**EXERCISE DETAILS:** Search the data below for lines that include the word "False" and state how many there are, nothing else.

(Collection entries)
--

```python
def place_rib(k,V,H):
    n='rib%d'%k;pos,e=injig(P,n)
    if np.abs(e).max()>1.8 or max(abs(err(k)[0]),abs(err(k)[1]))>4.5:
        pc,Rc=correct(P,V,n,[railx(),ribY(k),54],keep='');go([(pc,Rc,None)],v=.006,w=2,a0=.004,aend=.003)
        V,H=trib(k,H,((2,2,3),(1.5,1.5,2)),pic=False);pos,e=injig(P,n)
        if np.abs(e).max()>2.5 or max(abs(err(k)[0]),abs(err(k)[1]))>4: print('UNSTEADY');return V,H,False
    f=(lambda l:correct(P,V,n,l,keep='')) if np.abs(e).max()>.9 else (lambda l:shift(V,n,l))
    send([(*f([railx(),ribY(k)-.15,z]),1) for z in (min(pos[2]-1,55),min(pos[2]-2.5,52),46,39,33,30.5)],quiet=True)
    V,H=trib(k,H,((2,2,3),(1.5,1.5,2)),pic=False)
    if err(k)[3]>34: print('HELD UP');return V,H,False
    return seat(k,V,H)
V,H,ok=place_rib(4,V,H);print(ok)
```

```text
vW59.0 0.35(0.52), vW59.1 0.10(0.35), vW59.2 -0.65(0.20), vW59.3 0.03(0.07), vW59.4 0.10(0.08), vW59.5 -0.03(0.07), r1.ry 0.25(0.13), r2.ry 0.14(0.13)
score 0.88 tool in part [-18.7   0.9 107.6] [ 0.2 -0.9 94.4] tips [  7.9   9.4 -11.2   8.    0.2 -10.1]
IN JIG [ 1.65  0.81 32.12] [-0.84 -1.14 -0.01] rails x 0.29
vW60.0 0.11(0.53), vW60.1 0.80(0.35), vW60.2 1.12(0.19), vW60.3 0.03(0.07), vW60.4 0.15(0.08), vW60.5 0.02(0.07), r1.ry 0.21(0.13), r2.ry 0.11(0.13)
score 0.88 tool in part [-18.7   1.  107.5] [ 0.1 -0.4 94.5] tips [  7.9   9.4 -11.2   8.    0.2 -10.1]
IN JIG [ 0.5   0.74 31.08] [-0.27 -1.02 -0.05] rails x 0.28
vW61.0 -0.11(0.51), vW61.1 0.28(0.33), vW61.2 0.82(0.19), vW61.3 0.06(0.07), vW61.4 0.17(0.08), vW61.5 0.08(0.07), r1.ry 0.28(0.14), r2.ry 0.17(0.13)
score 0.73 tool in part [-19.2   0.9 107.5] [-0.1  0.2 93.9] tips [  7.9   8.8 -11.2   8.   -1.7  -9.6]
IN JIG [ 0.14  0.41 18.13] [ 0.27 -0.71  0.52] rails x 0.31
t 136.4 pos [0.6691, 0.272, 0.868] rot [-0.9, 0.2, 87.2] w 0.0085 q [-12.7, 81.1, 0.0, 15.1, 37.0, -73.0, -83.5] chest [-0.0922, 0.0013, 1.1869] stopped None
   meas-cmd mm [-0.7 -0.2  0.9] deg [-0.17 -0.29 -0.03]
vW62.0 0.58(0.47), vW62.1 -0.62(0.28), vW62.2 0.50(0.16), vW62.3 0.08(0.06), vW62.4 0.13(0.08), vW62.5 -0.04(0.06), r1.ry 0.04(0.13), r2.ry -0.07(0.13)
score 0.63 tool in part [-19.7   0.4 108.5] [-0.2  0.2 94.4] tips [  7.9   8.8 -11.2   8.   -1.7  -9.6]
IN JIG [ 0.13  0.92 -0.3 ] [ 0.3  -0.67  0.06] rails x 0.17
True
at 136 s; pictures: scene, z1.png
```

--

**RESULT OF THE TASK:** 4